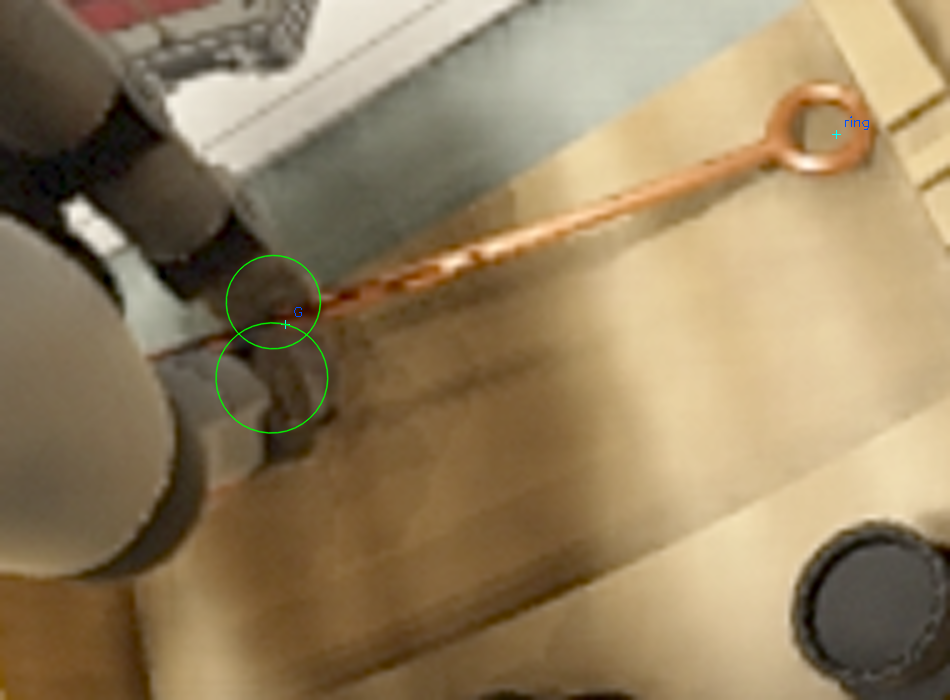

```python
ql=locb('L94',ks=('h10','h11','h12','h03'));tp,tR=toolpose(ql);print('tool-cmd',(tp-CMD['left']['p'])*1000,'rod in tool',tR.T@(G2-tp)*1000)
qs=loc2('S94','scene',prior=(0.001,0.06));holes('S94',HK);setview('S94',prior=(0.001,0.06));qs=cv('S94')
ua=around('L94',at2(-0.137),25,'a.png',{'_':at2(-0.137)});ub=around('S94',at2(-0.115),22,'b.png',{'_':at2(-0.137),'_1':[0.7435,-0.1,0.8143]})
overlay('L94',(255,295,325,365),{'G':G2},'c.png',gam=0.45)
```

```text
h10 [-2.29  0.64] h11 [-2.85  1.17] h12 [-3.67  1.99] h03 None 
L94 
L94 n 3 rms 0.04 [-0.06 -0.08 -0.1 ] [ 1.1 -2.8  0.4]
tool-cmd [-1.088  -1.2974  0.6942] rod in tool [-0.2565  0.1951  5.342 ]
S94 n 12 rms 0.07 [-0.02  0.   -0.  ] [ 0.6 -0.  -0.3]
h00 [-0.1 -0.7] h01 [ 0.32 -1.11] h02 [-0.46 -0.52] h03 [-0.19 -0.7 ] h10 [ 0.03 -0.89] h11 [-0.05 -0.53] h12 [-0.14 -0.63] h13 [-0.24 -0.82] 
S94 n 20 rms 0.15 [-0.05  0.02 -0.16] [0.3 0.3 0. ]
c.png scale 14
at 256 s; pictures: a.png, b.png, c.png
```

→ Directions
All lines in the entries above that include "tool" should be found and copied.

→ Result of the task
ql=locb('L94',ks=('h10','h11','h12','h03'));tp,tR=toolpose(ql);print('tool-cmd',(tp-CMD['left']['p'])*1000,'rod in tool',tR.T@(G2-tp)*1000)
tool-cmd [-1.088  -1.2974  0.6942] rod in tool [-0.2565  0.1951  5.342 ]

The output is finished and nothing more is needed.